В экспедиции было два отряда: один - изучавший мышей и землероек, другой - орнитологический, куда и поступил Митя. Мышиным отрядом командовал Покровский, белесый и бородатый здоровяк в вечно протертом на брюхе свитере и с мельхиоровой кулинарной шумовкой в руке, которой он выуживал мышей из понаврытых в тайге жестяных цилиндров. Славился неуемной силой: продувая беломорину, мог ею поразить собеседника - табачная колбаска развивала карабинную убойность. У моторов отрывал стартеры. Орнитологический отряд возглавлял Кирилл Москаленко, по кличке Мефодий, неторопливый и костистый парень с темным мошком по рельефным челюстям. Одет он обычно был в добела выгоревшую штормовку, перепоясанную офицерским ремнем, на груди висел бинокль, а из кармана торчал полевой дневничок, куда он аккуратным готическим почерком заносил данные птичьих учетов. В специальном отсеке кармана лежал отлично заточенный карандаш.
У каждого начальника были свои студенты.
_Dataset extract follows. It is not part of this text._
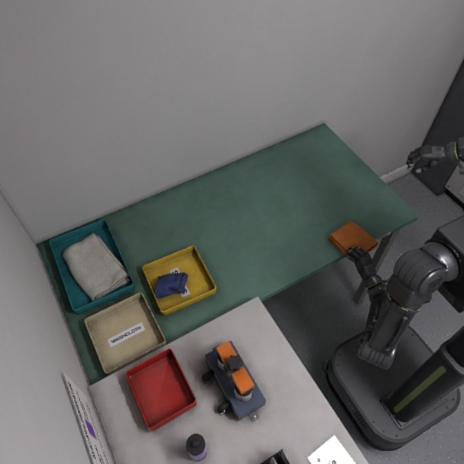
Пахали как проклятые, не спали, обмеряли огромное количество мышей, считали птиц... Все сливалось в одну упоительную картину: звон моторов, белые ночи и вой комаров, сквозь который Митя пробирался по колено во мху, рубя визирку для площадки, вдыхая пьяный запах багульника и остроскипидарный - срубленных кедриков и пихтушек, ананасно-сочных и податливых под топором. Работали прохладными ночами, днями спали тяжким сном под марлевыми пологами, к вечеру просыпаясь и долго приходя в себя, отпаиваясь чаем. Ели-пили на кухне. Курили на крыльце, под гонгом - куском рельса. Раз с берега на его звон скривился проезжий старовер-расстрига, мужичишко с чахлой бороденкой: "Церьков".
Все это было позже, а в первое утро по приезде Мефодий вывел Митю в тайгу:
- Ну, кто поет?
Тайга надрывалась от птичьего пения, слившегося в один оглушительный звон. Митя, назубок знавший птиц средней полосы, покраснел и помотал головой. Мефодий, для которого всего лишь в разных концах тайги задумчиво пело десятка полтора пичуг, называл, указывая пальцем:
- Синехвостка, желтобровая овсянка, сибирская завирушка, бледный дрозд...
Через пару недель и для Мити каждый голос звучал отдельно, и каждый день к нему прибавлялась новая песня или позывка. Песни виделись в виде линий, капель, ступенек. Росистое утро в тайге было наполнено висящим струящимся рисунком, и микроскопическая корольковая пеночка, прыгающая в кедровой вершине, существовала в виде огромного, на всю тайгу рассыпанного узора.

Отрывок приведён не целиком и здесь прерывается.